Sitting in a conference room at the San Francisco district attorney’s office months later, Wong recounted how the two women convinced her to meet the doctor, too, saying it was good to know such a special doctor. Along the way, they asked Wong many personal questions.
“I told them about my family, the number of sons I have, my mother-in-law, my husband,” Wong said.
When they ran into a third woman claiming to be the doctor's granddaughter, she took one look at Wong and told her that great misfortune would befall her family. Wong's husband would fall gravely ill, and her youngest son would die in three days.
“I don't know why, but I really believed it at the time,” Wong said.
The third woman told Wong not to worry, that her grandfather could perform a ceremony that would banish the evil ghost that wanted to hurt her son. She told Wong she would try to convince her grandfather to see her. In the meantime, Wong should gather as much money and jewelry as she could.
“I was so scared, “ Wong said. “I wanted to kneel on the ground to beg for the doctor to help me.”
The scam on Kon Ying Wong is often referred to as the “ghost scam” or “blessing scam.” Thieves target elderly Chinese women and persuade them to have a blessing ritual performed on their cash and jewelry or face terrible tragedy. The valuables are placed in a bag that the thieves swap out for another bag as they perform the fake ceremony. They instruct the women not to open the bag for several days.
“The cases are hard to prosecute,” San Francisco District Attorney George Gascón said. “It can be weeks before a victim reports the crime, and the offenders are very mobile. They work the community for a day or two, maybe three days, and then they're out they go to another city.”

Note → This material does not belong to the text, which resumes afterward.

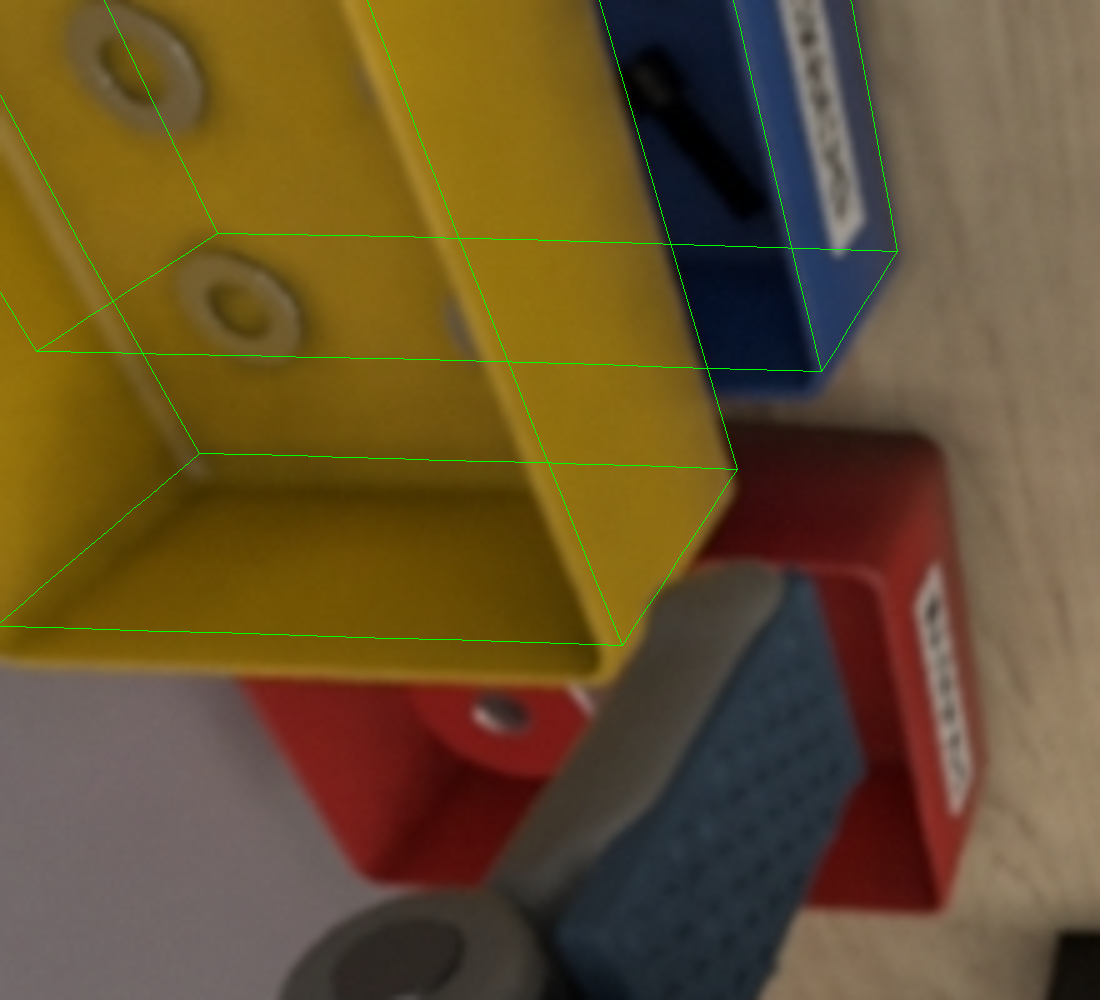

And the scam has a global reach.
“We're aware that similar scams have occurred in Hong Kong and Singapore,” Gascón said. “Here in the U.S., we know that New York, Los Angeles, Boston, Chicago and San Jose have had some cases.”
In San Francisco, more than 50 people have reported being scammed in the last year. Their losses have totaled more than $1.5 million. Gascón’s office has been able to get convictions in two separate cases, with a third about to go to trial. But they have been able to recover only about $70,000.

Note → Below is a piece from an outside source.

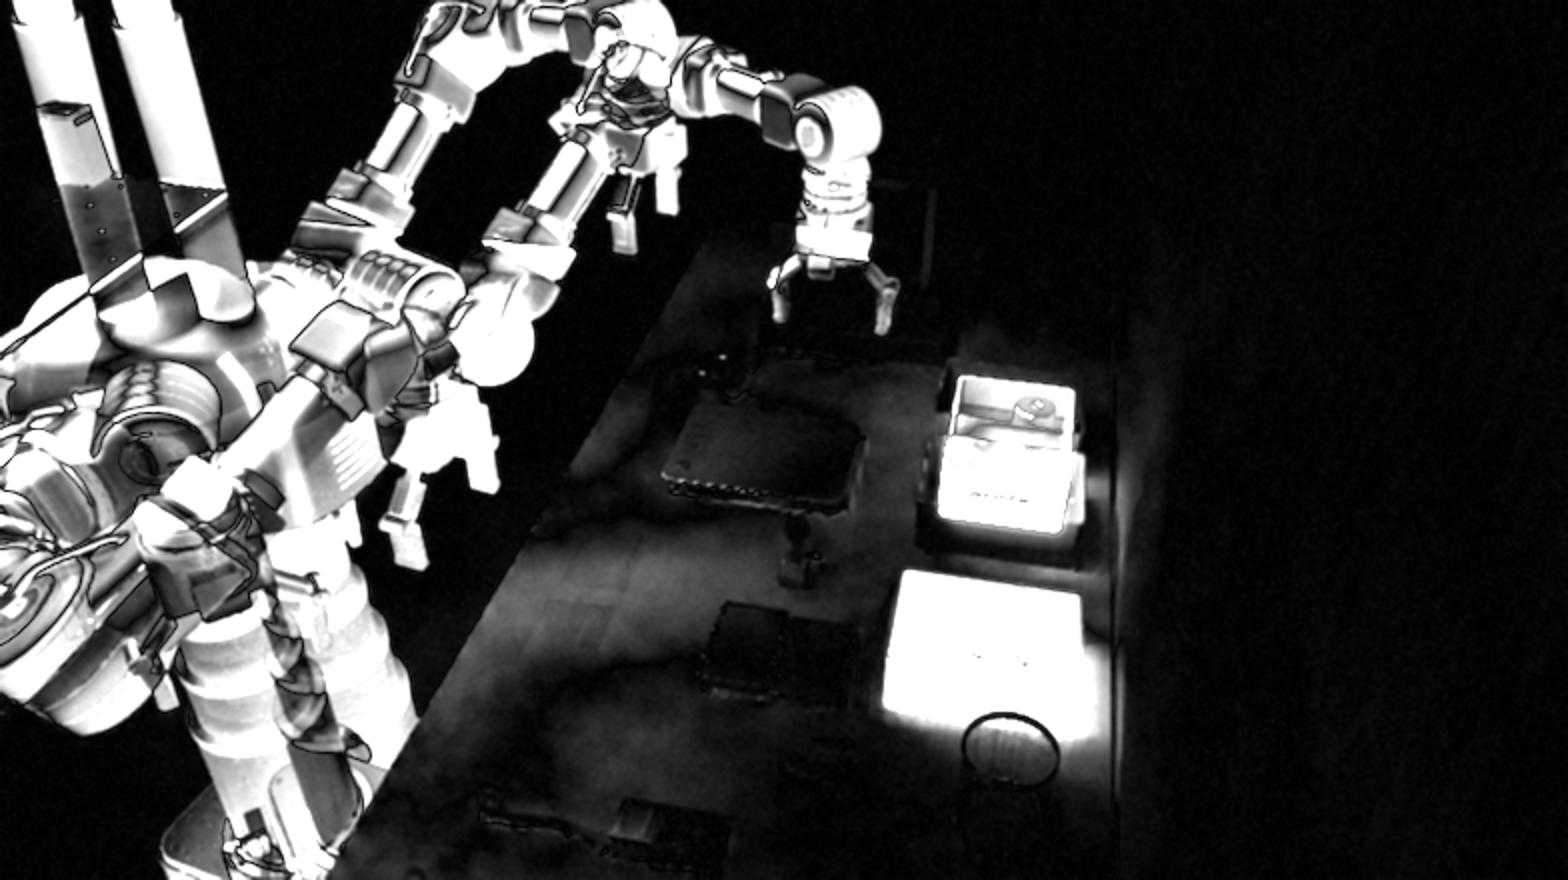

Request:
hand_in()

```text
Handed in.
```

“As you can see, it pales in comparison to the money that is reported stolen,” Gascón said.
The crime is effective because it plays on popular superstitions in Chinese culture, and the value that is placed on family, said San Franciso’s Adult Protective Services Supervisor Edith Chan. The agency follows up with scam victims. According to Chan, the crime has had lasting impacts, including depression and nightmares.
“Some of [the seniors] mention that they actually couldn’t go to sleep to the point that they have to take sleeping pills,” Chan said. “At least one person mentioned that she's afraid to go back to the same neighborhood.”
Others are ashamed and embarrassed or avoid telling family members out of fear of losing their independence.
“For example, maybe a family member will say you can get spending money on a regular basis, but not maintain a bank account,” Chan said.
One bright spot is that the number of victims has gone down in recent months. Chan attributes this to efforts by the district attorney’s office to get the word out in ethnic media outlets, with bus ads and warnings on reusable shopping bags.
For Kon Ying Wong, the public awareness campaign made a difference. As she rushed home that Saturday to get her valuables and head to the bank, Wong said she suddenly stopped.
“I look up at the sky, almost like a moment of clarity,” Wong said. “At that point I remembered I read about (the scam) in the newspaper and I’d seen it in the news.”
Wong headed to a police station. Within hours the police had captured the thieves, who had $47,000 on them. It was the life savings of another woman they had scammed earlier that day.
“I was very happy that I was able to help somebody,” Wong said with a wide smile. “Us Chinese people, we work very hard to save up our money.”